Opsluiting in een kist
De verdachte en de medeverdachte hebben zich ten opzichte van hun achtjarige zoontje schuldig gemaakt aan – kort gezegd – mishandeling, vrijheidsberoving en verwaarlozing. Onder meer sloten zij hem ’s nachts op in een kist in de voortent van hun caravan. Hierdoor had hij geen toegang tot sanitaire voorzieningen, waardoor het voorkwam dat hij in zijn eigen urine en ontlasting kwam te liggen. Ook leed hij aan ondervoeding doordat zijn ouders hem straften door hem geen avondeten te geven. Verder werd hij vastgebonden met tiewraps en werd nagelaten medische zorg te zoeken.
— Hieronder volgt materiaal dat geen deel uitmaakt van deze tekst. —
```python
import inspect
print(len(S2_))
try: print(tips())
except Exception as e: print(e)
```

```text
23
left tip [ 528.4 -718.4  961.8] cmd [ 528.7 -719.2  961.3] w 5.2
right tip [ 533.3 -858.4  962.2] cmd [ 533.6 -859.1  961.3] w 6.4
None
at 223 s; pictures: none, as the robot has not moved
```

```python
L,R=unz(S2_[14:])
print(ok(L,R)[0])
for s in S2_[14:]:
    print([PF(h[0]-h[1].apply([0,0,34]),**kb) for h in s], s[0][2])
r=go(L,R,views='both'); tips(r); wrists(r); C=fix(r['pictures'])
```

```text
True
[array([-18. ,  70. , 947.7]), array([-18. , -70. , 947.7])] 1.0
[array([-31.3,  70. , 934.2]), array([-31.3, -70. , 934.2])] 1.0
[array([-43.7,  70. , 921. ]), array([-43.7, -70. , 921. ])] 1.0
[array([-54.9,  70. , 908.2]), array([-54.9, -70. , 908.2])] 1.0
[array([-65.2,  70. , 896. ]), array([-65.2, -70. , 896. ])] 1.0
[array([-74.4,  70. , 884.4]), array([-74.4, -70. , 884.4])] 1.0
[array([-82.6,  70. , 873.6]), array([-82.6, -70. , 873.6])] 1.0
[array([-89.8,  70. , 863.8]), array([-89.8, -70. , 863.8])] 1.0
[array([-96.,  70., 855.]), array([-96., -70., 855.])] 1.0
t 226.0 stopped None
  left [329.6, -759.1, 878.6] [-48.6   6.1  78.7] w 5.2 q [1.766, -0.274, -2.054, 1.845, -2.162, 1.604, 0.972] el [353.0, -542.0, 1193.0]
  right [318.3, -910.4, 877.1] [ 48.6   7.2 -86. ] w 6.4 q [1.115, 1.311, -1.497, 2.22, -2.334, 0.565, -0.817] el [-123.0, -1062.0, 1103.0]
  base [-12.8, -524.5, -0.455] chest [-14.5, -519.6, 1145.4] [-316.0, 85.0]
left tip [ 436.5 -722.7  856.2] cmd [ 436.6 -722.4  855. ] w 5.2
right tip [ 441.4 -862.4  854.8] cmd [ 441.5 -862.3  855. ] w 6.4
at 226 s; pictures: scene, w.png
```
Zwaardere straf dan in eerste aanleg
De rechtbank had de verdachte in eerste aanleg veroordeeld tot een gevangenisstraf voor de duur van drie jaar. Het openbaar ministerie vond dit onvoldoende en ging in hoger beroep. Ook het hof heeft geoordeeld dat met de straf van de rechtbank geen recht wordt gedaan aan de ernst van de bewezen verklaarde misdrijven. Daarbij speelt een rol dat het hof is uitgegaan van een ruimere pleegperiode dan de rechtbank. Net als de rechtbank heeft het hof als strafverzwarende omstandigheid in aanmerking genomen dat de verdachte in Duitsland al een gevangenisstraf van 2,5 jaar had uitgezeten voor vergelijkbare misdrijven tegen een ander minderjarig kind.